Ye Olden Web Archive
Shrieking Tree’s creative director, Justin Norman, has been making web sites since 1996, and we’ve decided to archive them here with some of his notes. Some of them are still pretty fun to explore if you’ve got a browser that supports Flash animation. Keep in mind, of course, that this work is not indicative of our current design aesthetic, but rather as a record of our evolving work. If you click into some of them we’ve provided links that allow you to access pretty much the entire site. Enjoy.
Joe Kowalcyzk
A clean, simple, elegant web site designed for artist/sculptor Joe Kowalcyzk. The top banner changes on each page, highlighting a different creation of his. Since the photographs are all black and white, it gave me the rare opportunity to completely change the color scheme for each page, setting the tone for each area of his work. It’s one of my favorite visual designs.
Witness Against Torture v1.0
This organization combats what is one of the most unpleasant evils alive in the world today. But though the topic is truly awful, I sought to highlight the beauty of the group’s work through a gritty, orange and black themed site. The home page offers a rotating set of images that spotlight the latest content, and the Resources section provides a visual guide to the ever-expanding catalog of books and films that tackle the issue.
Johnson Law Firm, LLC
One of my favorite designs from the time period where I was very into using natural textures. Red is a difficult color to work with in large quantities, but I think this design turned out quite handsomely.
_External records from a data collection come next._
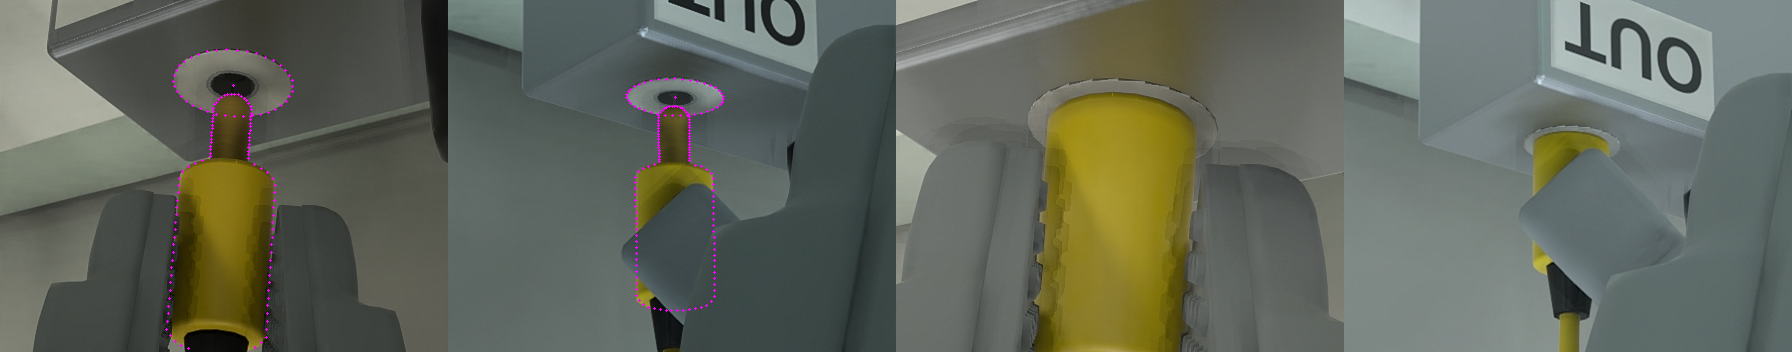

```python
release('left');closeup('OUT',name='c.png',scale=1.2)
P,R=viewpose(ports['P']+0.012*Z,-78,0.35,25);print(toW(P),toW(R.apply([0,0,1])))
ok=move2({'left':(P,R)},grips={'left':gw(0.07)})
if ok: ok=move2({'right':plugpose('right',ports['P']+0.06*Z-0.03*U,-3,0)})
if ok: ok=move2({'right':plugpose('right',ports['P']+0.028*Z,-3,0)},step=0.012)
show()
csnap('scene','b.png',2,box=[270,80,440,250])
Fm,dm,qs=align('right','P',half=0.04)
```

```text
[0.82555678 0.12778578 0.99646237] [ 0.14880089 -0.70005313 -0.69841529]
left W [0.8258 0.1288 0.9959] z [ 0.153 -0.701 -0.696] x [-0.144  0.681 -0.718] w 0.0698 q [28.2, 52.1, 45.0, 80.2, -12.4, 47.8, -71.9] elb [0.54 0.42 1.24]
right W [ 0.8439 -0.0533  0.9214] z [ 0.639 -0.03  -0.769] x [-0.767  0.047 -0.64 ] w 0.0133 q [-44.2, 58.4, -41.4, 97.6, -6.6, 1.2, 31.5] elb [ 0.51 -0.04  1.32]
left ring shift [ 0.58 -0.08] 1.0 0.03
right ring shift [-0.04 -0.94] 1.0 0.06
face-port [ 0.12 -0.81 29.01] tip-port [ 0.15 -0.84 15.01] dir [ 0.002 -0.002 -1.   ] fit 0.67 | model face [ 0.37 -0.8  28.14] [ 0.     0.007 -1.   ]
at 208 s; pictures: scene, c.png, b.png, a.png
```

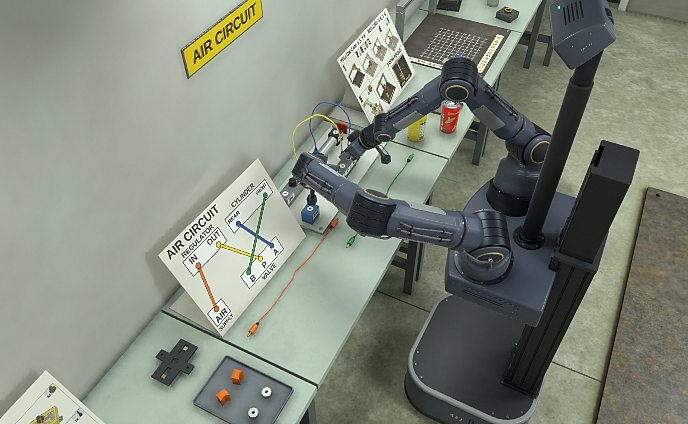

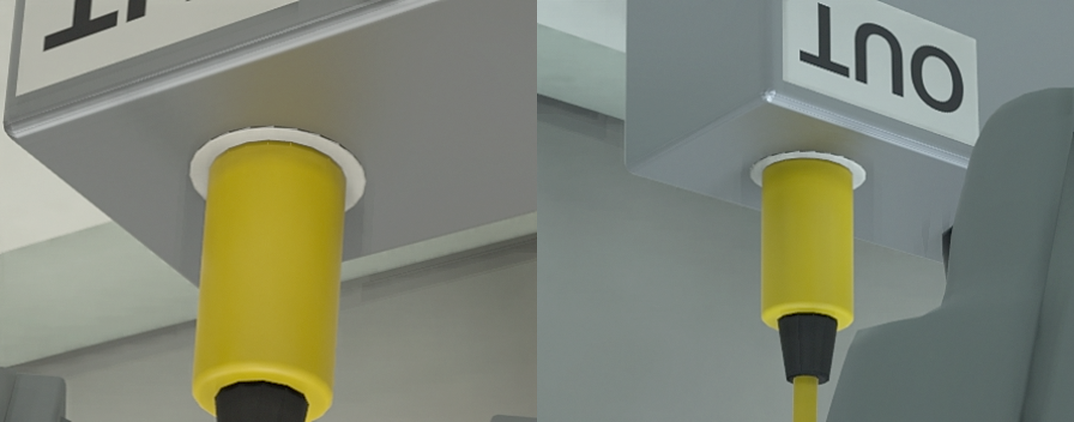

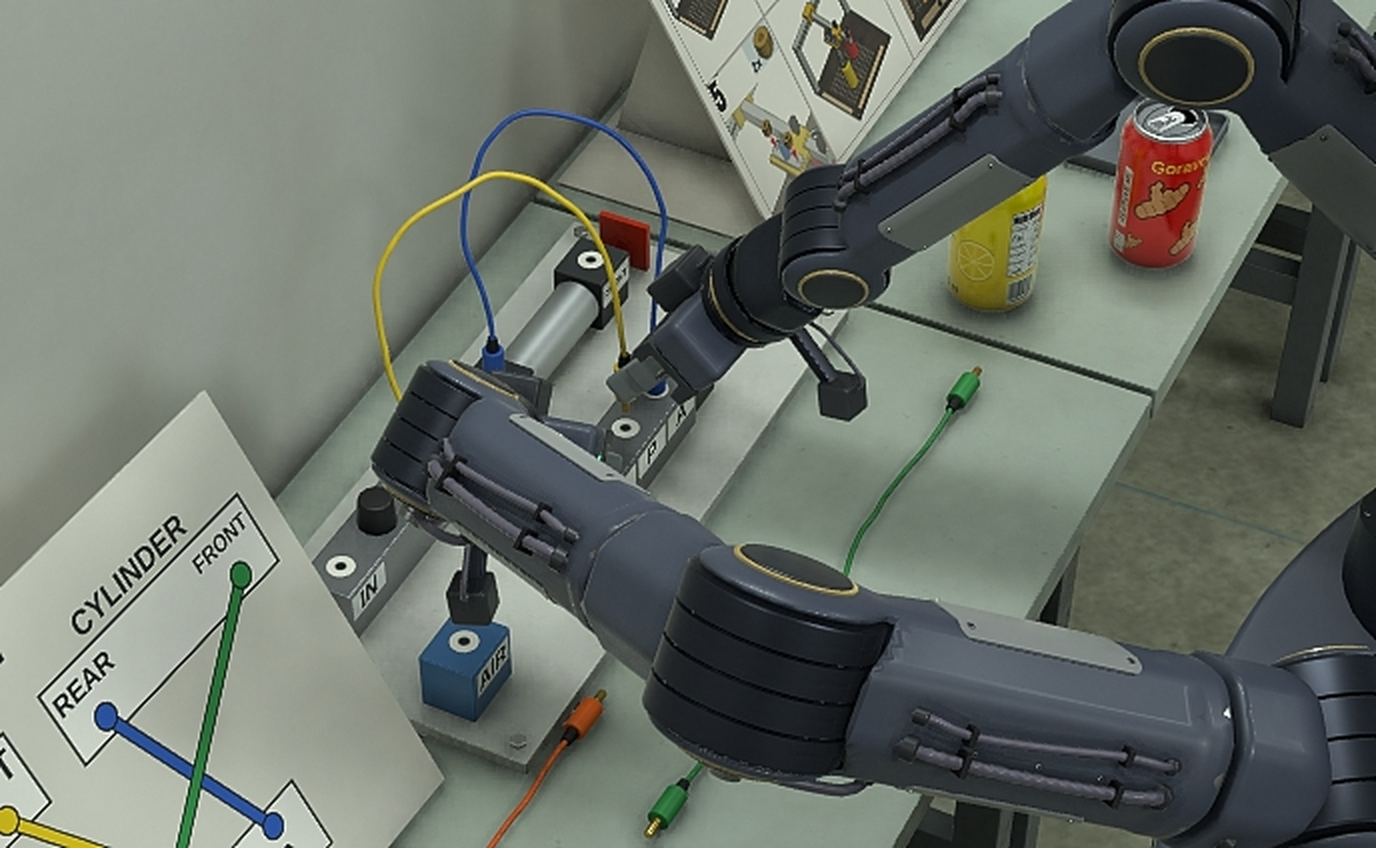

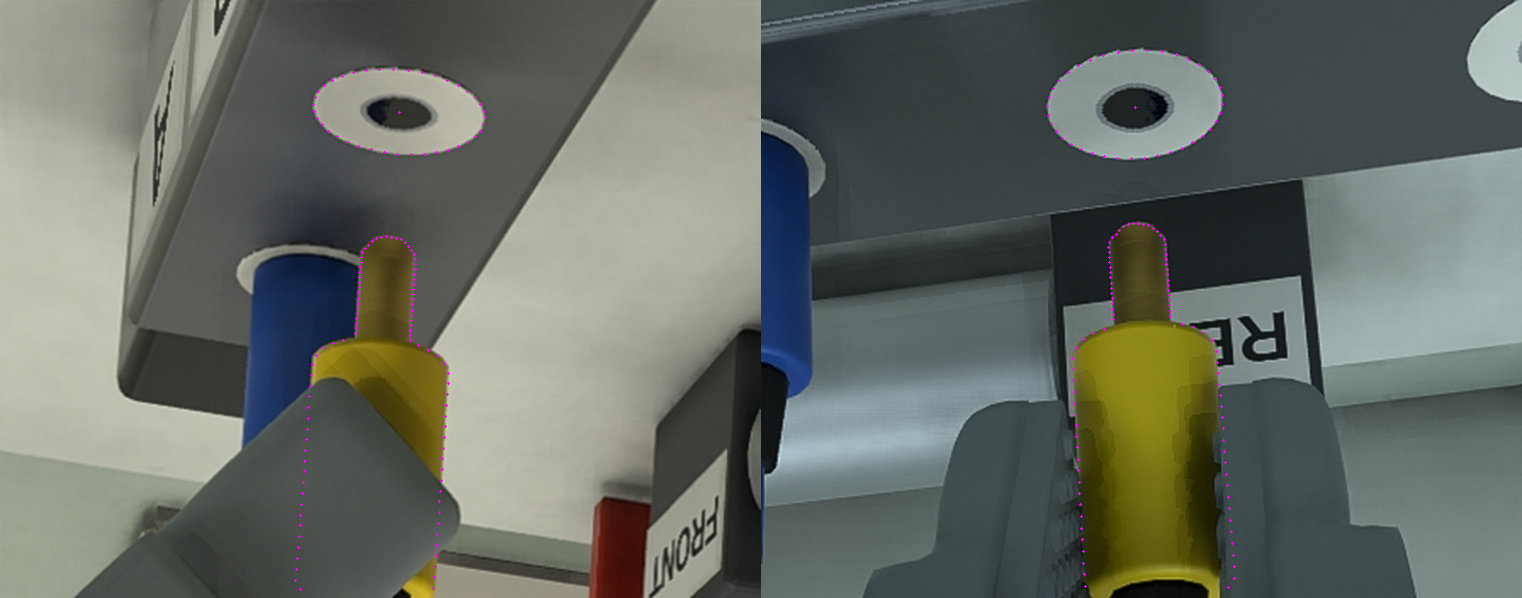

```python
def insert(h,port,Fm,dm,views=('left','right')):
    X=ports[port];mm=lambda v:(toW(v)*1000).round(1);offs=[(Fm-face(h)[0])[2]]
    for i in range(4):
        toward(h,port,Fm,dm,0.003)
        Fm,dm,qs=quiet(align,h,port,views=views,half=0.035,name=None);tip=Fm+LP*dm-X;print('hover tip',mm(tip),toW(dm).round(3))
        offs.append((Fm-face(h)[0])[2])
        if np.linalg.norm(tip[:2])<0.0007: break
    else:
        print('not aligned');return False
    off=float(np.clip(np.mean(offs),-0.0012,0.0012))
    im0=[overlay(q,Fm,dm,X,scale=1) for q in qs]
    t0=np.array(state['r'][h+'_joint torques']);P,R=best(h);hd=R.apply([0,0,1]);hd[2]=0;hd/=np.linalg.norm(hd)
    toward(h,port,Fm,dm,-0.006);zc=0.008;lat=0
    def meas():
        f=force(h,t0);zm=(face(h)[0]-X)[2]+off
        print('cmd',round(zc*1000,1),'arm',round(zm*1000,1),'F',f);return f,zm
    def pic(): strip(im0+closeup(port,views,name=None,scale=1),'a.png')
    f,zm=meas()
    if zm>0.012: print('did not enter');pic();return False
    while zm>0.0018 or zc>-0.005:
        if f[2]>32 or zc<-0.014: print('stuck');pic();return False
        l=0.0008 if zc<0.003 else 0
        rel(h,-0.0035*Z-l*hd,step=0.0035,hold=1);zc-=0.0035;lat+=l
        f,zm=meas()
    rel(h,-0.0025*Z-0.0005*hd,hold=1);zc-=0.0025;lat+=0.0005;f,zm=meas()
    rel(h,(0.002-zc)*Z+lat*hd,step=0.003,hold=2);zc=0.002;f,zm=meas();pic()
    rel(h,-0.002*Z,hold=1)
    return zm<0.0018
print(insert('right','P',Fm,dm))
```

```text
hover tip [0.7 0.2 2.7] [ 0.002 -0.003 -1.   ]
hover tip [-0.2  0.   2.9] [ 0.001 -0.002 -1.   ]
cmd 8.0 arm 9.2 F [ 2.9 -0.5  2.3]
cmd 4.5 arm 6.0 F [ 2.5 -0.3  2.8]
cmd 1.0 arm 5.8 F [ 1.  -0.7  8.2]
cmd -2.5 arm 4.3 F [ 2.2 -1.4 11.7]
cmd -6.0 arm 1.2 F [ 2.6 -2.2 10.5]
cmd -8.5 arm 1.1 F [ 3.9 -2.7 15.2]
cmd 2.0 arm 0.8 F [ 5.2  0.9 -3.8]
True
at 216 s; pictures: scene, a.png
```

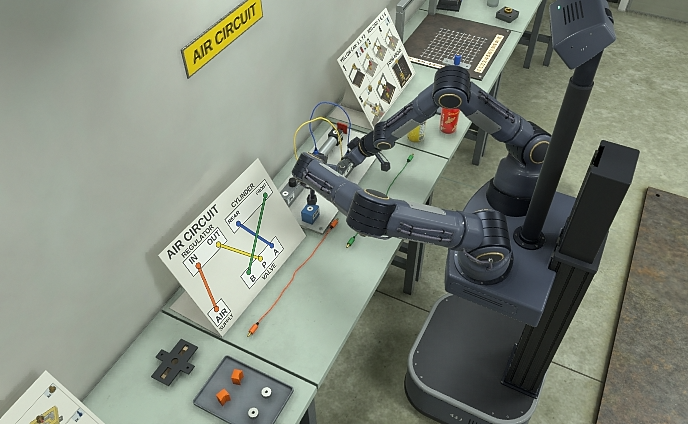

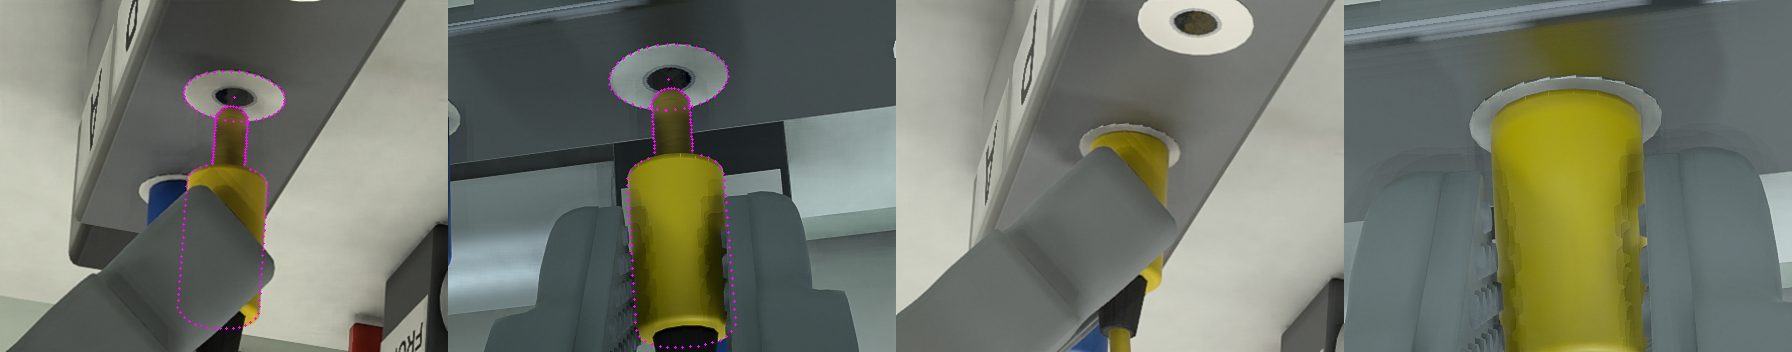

From a Growing Community, Iowa’s Homeless Youth
This site, like the book it was built to promote, was designed using real materials I found and photographed — scraps of cardboard, notebook paper, envelopes. It also allowed you to read a few full stories from the book and check out the layout before purchasing. The proceeds were donated to local homeless youth shelters.
Star School Project
Built back when Flash animation was common, this site gave visitors a look inside an old barn that was turned into an event venue.
Sierra Glass
In the mid-2000s I worked at a glass installation company in Las Vegas, estimating costs for projects and drawing blueprints for smaller installations. Every once in awhile I was let loose to do some design and photography work. One of the projects was this web site, for each I walked around the city photography projects the company had done, and crafting a site around the negative space in each photo.
Unwed Sailor
When I was first starting out building web sites, I would contact bands I liked and ask them if they needed any design work done on the cheap. That’s how the site for Unwed Sailor came about. Unwed Sailor was creating some really distinct, impressive instrumental albums that had a sense of optimism and longing that I’d found I connected with more readily than most other bands I was checking out at the time. So I put together a site that centered on the band’s photography and paintings, pairing those visuals with the music whenever I could, often through Flash-animated album players.
Lightyard Photography
I built this site for a local photographer way back when, focusing on using a lot of negative space to make his work stand out.
Tracing the Seams
One of my favorite early projects was creating this web site for my brother, Wesley. He’s a photographer and a poet, and wanted a way to creatively present that to the world. So we worked together to make this animated site that designed around photos he’d taken. If you visited the photo gallery, a pelican would fly by and drop the thumbnails into a clickable grid.
Grand Ruin
Grand Ruin was the first musical project I worked on with Erik Brown. It mostly amounted to us writing and fiddling around with acoustic songs while living in an apartment in Ames, IA. We never performed live, but we made all the preparations for it. One of them was this site, which was my first experiment with using full-page photography as a frame for text information. Because there was so little text, it more or less worked, though I do regret the ugly font choice.
Cardboard Canary
This site, made for my first band, is the first time I achieved some sort of success with visual design. I based the navigation off the layout for my first site, keeping the site locked into a pop-up window with top and bottom frames that remained constant, while the middle changed. The graphics were, for the first time, relatively clean, with most of the navigation buttons based around icons from the Webdings font. It had a chat room that was a pretty fun place to hang out in from time to time, as fans and foes alike would use it, which resulted in a fair amount of heated, irrational battles between angsty teenagers.
I hid a lot of easter eggs in the design, so if certain bits of the logo were clicked, you would get access to unreleased tracks, or a nonsensical short story.